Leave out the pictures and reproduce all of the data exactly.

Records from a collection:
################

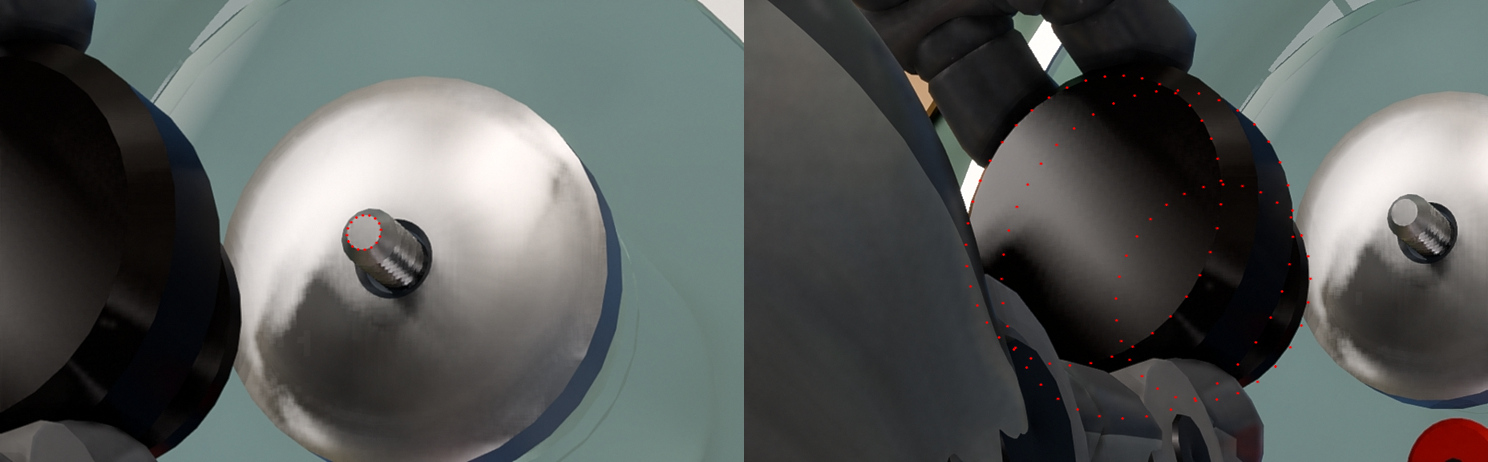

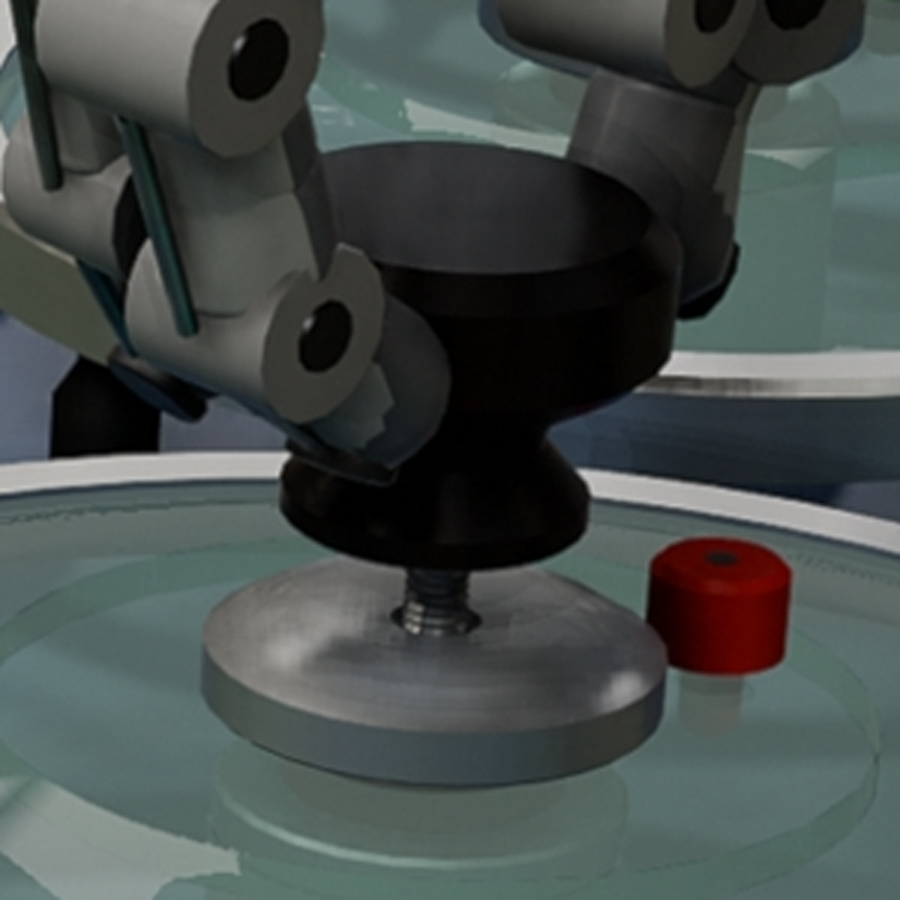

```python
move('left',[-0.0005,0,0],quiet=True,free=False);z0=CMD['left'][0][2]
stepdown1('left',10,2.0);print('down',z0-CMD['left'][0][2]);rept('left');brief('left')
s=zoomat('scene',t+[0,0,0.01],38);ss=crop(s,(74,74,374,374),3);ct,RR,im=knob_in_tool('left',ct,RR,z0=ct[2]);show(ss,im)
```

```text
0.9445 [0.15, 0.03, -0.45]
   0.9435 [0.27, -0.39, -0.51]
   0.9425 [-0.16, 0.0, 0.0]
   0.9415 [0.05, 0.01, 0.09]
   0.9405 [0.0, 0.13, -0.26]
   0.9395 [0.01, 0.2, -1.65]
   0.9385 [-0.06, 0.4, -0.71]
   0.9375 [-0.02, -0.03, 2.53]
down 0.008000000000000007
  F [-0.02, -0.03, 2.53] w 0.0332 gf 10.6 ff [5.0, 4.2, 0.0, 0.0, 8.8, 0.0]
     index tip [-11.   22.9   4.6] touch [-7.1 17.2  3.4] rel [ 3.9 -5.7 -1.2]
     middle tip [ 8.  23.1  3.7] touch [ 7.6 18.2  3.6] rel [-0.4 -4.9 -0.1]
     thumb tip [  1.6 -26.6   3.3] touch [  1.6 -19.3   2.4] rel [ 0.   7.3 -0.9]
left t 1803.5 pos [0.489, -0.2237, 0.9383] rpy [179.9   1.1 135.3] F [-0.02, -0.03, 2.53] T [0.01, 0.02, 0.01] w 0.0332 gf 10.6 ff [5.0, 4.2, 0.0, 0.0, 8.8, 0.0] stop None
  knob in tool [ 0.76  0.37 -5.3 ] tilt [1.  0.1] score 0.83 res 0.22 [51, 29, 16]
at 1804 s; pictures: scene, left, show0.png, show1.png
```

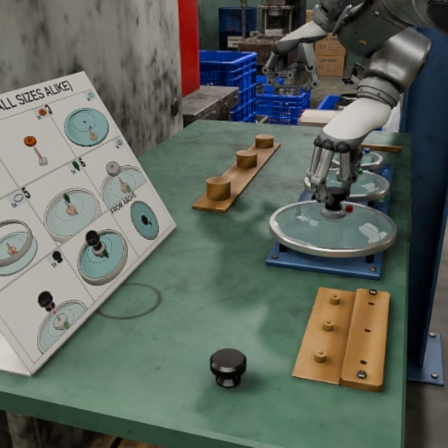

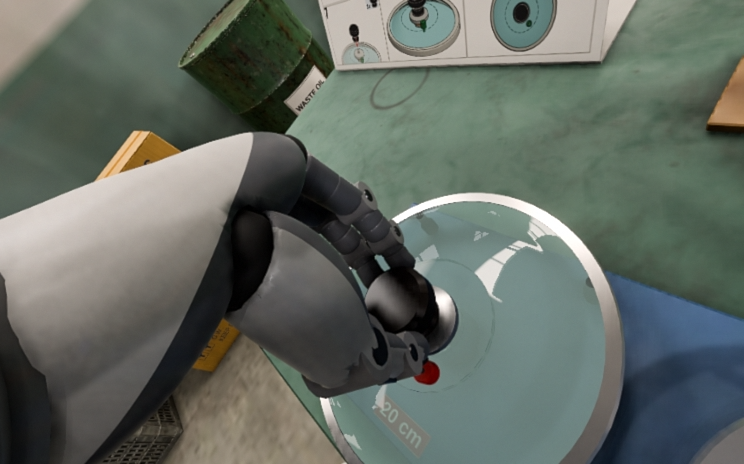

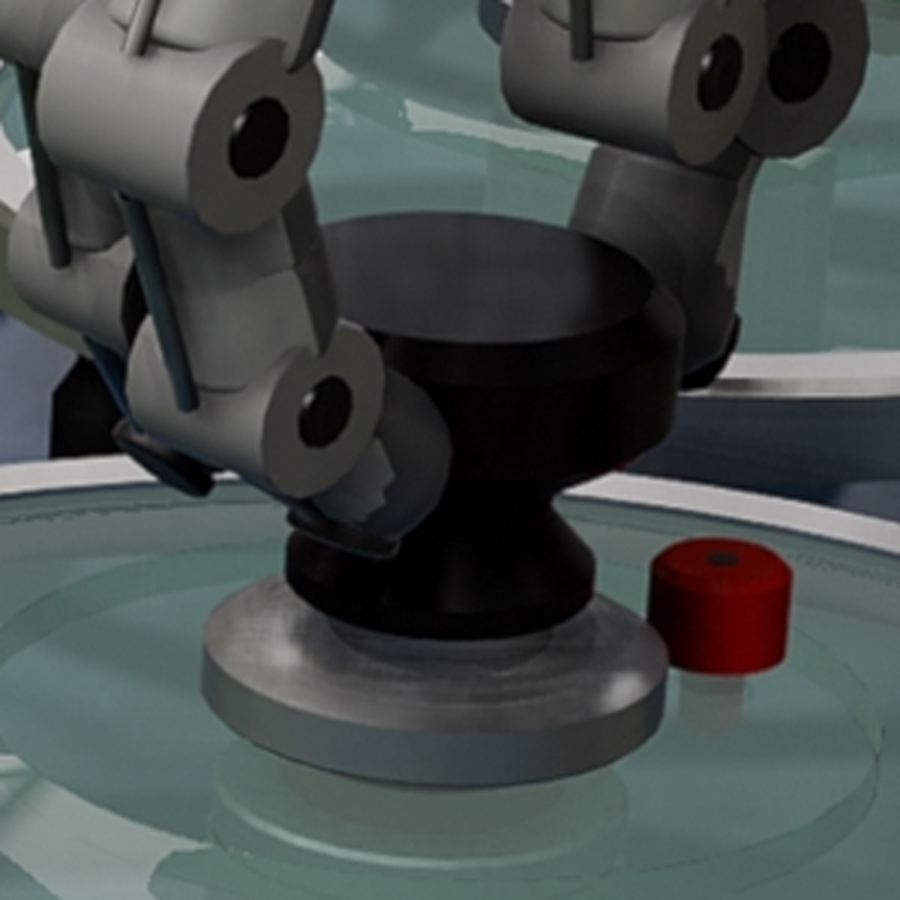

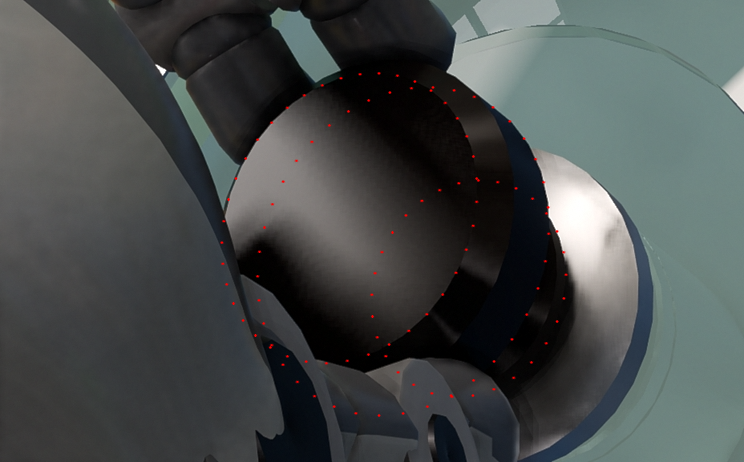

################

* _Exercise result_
```python
move('left',[-0.0005,0,0],quiet=True,free=False);z0=CMD['left'][0][2]
stepdown1('left',10,2.0);print('down',z0-CMD['left'][0][2]);rept('left');brief('left')
s=zoomat('scene',t+[0,0,0.01],38);ss=crop(s,(74,74,374,374),3);ct,RR,im=knob_in_tool('left',ct,RR,z0=ct[2]);show(ss,im)
```

```text
0.9445 [0.15, 0.03, -0.45]
   0.9435 [0.27, -0.39, -0.51]
   0.9425 [-0.16, 0.0, 0.0]
   0.9415 [0.05, 0.01, 0.09]
   0.9405 [0.0, 0.13, -0.26]
   0.9395 [0.01, 0.2, -1.65]
   0.9385 [-0.06, 0.4, -0.71]
   0.9375 [-0.02, -0.03, 2.53]
down 0.008000000000000007
  F [-0.02, -0.03, 2.53] w 0.0332 gf 10.6 ff [5.0, 4.2, 0.0, 0.0, 8.8, 0.0]
     index tip [-11.   22.9   4.6] touch [-7.1 17.2  3.4] rel [ 3.9 -5.7 -1.2]
     middle tip [ 8.  23.1  3.7] touch [ 7.6 18.2  3.6] rel [-0.4 -4.9 -0.1]
     thumb tip [  1.6 -26.6   3.3] touch [  1.6 -19.3   2.4] rel [ 0.   7.3 -0.9]
left t 1803.5 pos [0.489, -0.2237, 0.9383] rpy [179.9   1.1 135.3] F [-0.02, -0.03, 2.53] T [0.01, 0.02, 0.01] w 0.0332 gf 10.6 ff [5.0, 4.2, 0.0, 0.0, 8.8, 0.0] stop None
  knob in tool [ 0.76  0.37 -5.3 ] tilt [1.  0.1] score 0.83 res 0.22 [51, 29, 16]
at 1804 s; pictures: scene, left, show0.png, show1.png
```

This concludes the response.